Befragungen von Konsumenten solchen „HistoTainments“ zeigen die gefährliche Anziehungskraft dieser Art Massenbeeinflussung. Im Film erzielt man eine ähnlich emotionale Identifizierung mit Veronika Ferres als „Mädchen vom Checkpoint Charlie“. So mancher Zuschauer, der Guido Knopps Hetze gegen Thälmann in sich aufnahm, behauptete hinterher, er habe doch „selbst gesehen, was das für einer gewesen“ sei.

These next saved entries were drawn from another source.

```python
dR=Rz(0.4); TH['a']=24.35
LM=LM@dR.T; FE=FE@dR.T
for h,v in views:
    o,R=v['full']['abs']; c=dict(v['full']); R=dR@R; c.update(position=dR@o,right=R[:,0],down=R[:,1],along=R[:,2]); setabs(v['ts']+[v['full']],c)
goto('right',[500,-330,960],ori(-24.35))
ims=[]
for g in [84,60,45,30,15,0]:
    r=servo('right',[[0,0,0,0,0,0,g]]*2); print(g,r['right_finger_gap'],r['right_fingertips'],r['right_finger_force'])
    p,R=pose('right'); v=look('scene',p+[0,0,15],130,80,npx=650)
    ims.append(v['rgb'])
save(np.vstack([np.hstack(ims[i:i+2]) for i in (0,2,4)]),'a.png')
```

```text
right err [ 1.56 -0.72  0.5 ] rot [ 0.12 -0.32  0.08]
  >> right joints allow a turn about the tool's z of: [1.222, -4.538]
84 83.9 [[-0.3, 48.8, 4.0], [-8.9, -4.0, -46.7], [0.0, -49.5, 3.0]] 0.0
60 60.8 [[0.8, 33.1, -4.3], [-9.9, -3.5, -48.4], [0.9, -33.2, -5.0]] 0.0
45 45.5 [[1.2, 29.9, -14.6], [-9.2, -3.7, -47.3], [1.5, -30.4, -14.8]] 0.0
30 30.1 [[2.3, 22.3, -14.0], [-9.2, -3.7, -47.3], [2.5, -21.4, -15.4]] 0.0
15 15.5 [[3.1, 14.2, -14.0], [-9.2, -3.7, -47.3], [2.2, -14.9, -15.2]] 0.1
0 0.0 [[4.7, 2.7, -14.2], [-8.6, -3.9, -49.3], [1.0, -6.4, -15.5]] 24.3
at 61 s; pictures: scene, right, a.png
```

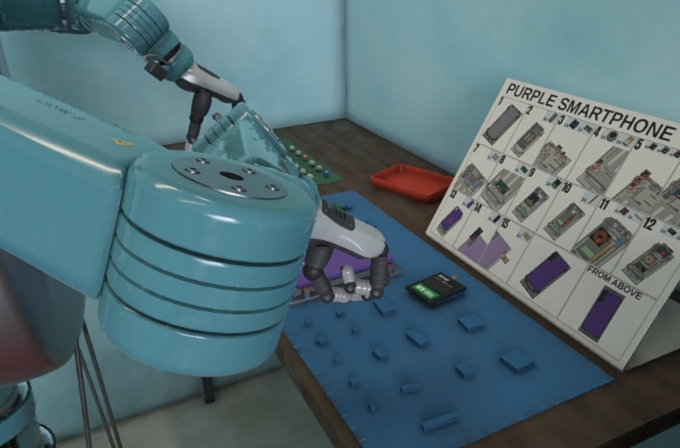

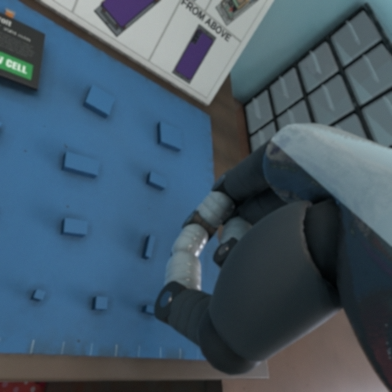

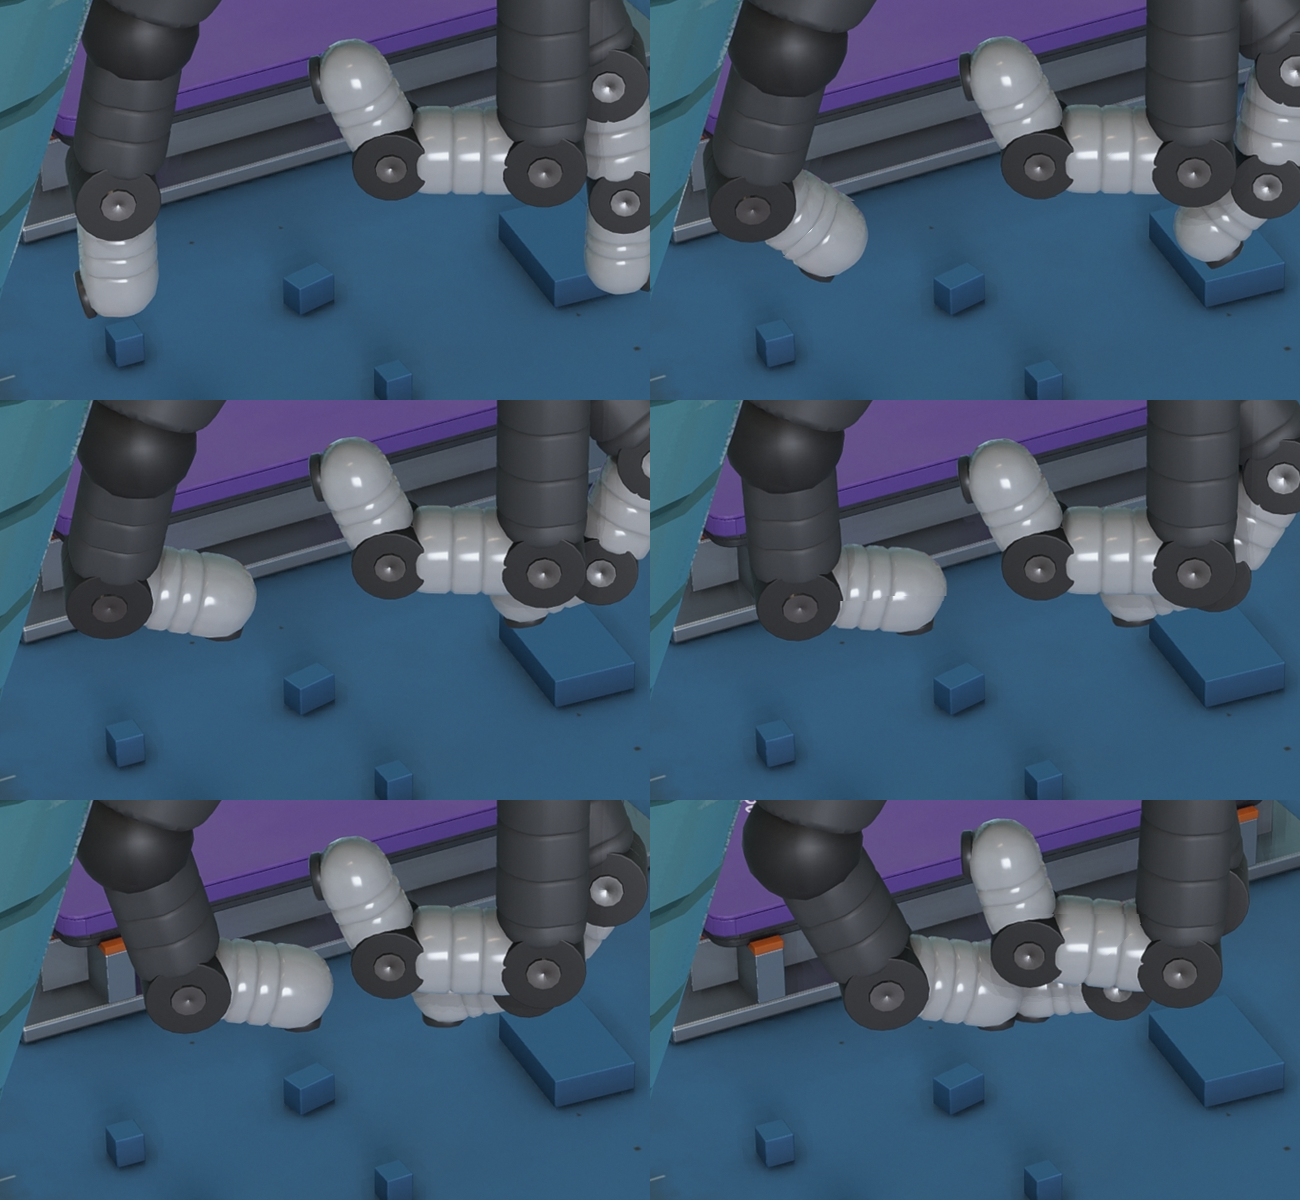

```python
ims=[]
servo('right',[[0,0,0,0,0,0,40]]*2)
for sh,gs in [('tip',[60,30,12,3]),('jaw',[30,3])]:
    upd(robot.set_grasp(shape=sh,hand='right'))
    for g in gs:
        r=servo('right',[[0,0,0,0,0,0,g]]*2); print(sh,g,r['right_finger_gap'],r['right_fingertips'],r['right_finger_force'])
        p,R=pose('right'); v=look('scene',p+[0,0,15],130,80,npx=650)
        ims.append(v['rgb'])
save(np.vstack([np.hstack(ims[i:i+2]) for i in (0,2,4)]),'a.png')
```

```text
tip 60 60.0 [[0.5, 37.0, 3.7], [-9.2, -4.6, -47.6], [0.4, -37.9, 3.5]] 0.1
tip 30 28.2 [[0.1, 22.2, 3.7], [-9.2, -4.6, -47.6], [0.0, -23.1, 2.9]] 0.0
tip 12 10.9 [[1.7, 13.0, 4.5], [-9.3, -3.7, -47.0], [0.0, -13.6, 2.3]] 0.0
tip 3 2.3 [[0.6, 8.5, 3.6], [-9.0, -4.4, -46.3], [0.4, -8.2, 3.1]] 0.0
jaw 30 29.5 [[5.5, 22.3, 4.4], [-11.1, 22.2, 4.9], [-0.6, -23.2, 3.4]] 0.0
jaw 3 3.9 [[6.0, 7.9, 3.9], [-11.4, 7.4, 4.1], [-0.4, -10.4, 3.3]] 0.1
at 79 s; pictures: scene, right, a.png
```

Käufliche Historiker geben ihren „Bestsellern“ den Anschein von Seriosität, und auf dem „Mittelaltermarkt“ lernen Kinder, daß Hamburger einst mit Bio-Brot zubereitet wurden. In der selbsterlebten Nachstellung wird die „Völkerschlacht“ zum wunderbaren Familienausflug, der den Kleinen so viel Freude bereitet und Großen den Eindruck vermittelt hat, Zeitzeuge des Geschehens gewesen zu sein. Kritik am „alten Kaiser Wilhelm“ mit Pickelhaube wirkt auf Zuschauer und Akteure vollends unverständlich, da es sich dabei doch lediglich um „harmlosen Klamauk“ gehandelt habe. So verbreitet sich massenpsychologisch durch Konsum und Teilhabe an „Events“, bei denen man hautnah zugegen war, die erwünschte kritikferne Harmonie in bezug auf die grausame Vergangenheit.
Wenn man Bilder von einer Stadtjubiläumsparade im Baltikum zeigt, bei der Kübelwagen voller Statisten in SS-Uniformen bejubelt werden, dann heißt es, das sei doch nur ein „Bemühen um Authentizität“. Waffennarren berufen sich auf ihre Fachkenntnisse. Relativierer der Verbrechen eines Wernher von Braun in Peenemünde loben den „großen Raketenforscher“.
All das hat nichts mit verantwortungsvoller musealer und schulpädagogischer Motivation oder echter Forschung in der experimentellen Archäologie zu tun. Ebensowenig mit der „Entstaubung von Vitrinen-Museen“ wegen Besuchermangels. Auch die neuen Medien könnten in KZ-Gedenkstätten und sozialgeschichtlichen Darstellungen zur Ergründung und Offenlegung kapitalistischen Elends eingesetzt werden. Natürlich nicht unter den ideologischen Prämissen einer profitorientierten Ausschlachtung der Vergangenheit.
Bevor jemand seine Kinder zu solchen Spektakeln mitnimmt, sollte er sie so gründlich wie möglich über die wahren Ursachen, Hintergründe und Zusammenhänge der jeweiligen Interpretation aufklären, um eine kritische und selbständige Rezeption des Erlebten zu ermöglichen.